Hence when you transferred a patient from the ER to the catheterization lab you used either a “transport monitor” or a defibrillator with a monitor, ideally connected to the antenna system in the facility.

These monitors (transport monitors) as well as patient worn telemetry transmitters were then viewed from what they called a centralized viewing area. Trained monitor technicians then viewed and watched the physiological signals for any abnormalities.

When something alarmed or looked out of the ordinary, they could send out a designated page that would alert the clinician via a standard paging system. Even several facilities from hundreds of miles away could be monitored through wide area links that were a part of this architecture and could include this paging option.

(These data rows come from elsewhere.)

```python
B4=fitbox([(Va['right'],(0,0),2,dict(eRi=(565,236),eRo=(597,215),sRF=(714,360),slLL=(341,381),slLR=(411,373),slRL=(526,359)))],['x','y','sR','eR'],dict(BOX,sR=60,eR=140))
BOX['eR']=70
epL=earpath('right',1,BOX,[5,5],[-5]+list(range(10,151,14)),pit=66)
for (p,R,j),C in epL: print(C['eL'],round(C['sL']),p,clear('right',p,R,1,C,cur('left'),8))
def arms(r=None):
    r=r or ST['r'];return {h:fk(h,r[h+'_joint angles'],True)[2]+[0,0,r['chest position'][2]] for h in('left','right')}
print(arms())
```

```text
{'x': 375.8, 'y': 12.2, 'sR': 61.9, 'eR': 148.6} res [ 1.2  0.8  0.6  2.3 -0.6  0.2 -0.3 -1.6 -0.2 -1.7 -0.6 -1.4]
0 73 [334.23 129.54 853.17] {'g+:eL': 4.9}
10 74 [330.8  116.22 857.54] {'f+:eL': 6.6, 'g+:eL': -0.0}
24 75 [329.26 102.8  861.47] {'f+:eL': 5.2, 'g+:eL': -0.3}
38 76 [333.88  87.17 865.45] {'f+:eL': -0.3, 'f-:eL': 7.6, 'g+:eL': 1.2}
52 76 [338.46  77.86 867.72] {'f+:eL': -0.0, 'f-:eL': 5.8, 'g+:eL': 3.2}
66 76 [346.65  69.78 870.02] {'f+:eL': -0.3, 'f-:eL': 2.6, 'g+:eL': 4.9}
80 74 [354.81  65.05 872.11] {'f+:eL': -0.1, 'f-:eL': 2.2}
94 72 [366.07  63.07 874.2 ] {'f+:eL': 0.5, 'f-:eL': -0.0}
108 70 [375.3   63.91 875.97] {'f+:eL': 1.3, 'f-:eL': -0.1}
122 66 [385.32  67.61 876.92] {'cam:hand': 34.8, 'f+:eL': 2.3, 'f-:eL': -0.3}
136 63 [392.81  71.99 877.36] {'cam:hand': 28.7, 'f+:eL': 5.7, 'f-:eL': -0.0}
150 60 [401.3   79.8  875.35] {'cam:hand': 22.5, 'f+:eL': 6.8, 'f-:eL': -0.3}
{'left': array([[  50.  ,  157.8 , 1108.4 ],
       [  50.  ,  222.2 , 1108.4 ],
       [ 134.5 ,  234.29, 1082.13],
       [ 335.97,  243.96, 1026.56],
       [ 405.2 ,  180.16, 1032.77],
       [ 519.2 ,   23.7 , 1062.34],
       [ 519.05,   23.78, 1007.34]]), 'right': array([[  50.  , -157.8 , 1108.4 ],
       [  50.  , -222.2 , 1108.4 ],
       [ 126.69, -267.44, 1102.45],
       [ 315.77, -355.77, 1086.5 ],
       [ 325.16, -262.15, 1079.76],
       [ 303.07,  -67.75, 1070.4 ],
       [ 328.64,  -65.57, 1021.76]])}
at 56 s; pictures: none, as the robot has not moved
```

ER diversions were curtailed by this deployment because you could make any “bed” a monitored bed. Patients could leave high acuity areas lowering costs because of the increased level of patient monitoring. That was in 1997. Know a lot about this as described because I ended up designing the majority of the VHF antenna infrastructure in hospitals across the United States for this architecture to include the wide area links. First what I would consider telemedicine for the wide area links.

In 2015 many medical device companies have “portable vital signs monitor” and the term patient worn monitoring is also being used”. Instead of custom VHF antenna systems; we now have the WLAN (Wireless LAN). However the use of spot check (intermittent) vital signs use monitoring continues on unabated as this is the standard.

The challenge to simply to make every sub acute bed a monitored bed; is the cost of around approximately 5-7K per bed. You also need to have to have skilled and trained clinicians at this level of acuity to monitor “continuous” vital signs and manage alarms in the correct clinical fashion.